A new vulnerability, CVE-2025-11933, has been discovered in wolfSSL up to version 5.8.2. This issue affects the popular security library on multiple platforms, from Linux and Windows to embedded devices. It’s all about how wolfSSL parses the CKS (Client Key Share) extension inside a TLS 1.3 handshake. If exploited, it allows remote, unauthenticated attackers to crash servers handling lots of secure connections—potentially bringing services down with just a single malformed message.

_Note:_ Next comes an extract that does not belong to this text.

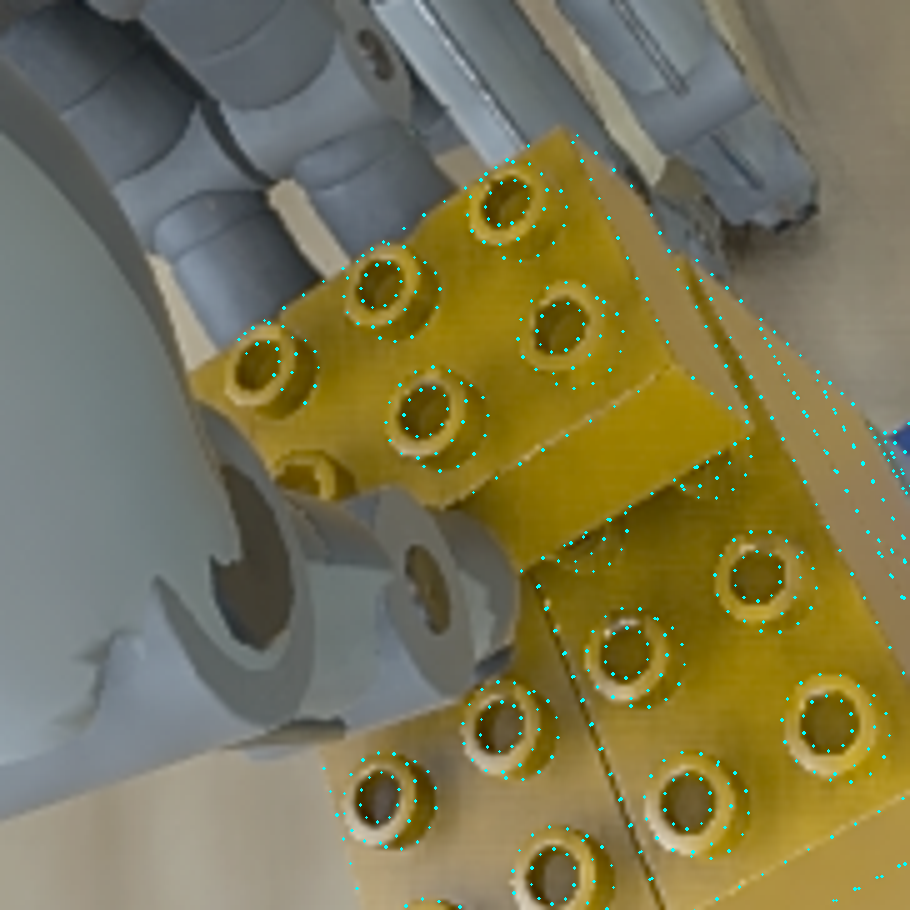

In this post, you’ll get a clear, practical breakdown of what went wrong, how an attack could work, and what it means for anyone using wolfSSL. We’ll also share references, code, and steps to stay safe.

What’s the Problem?

In wolfSSL versions 5.8.2 and earlier, the library does not properly check for duplicate CKS extensions during the parsing of a ClientHello message in the TLS 1.3 handshake.

CKS stands for Client Key Share, a standard part of TLS 1.3 that helps secure your encrypted connections.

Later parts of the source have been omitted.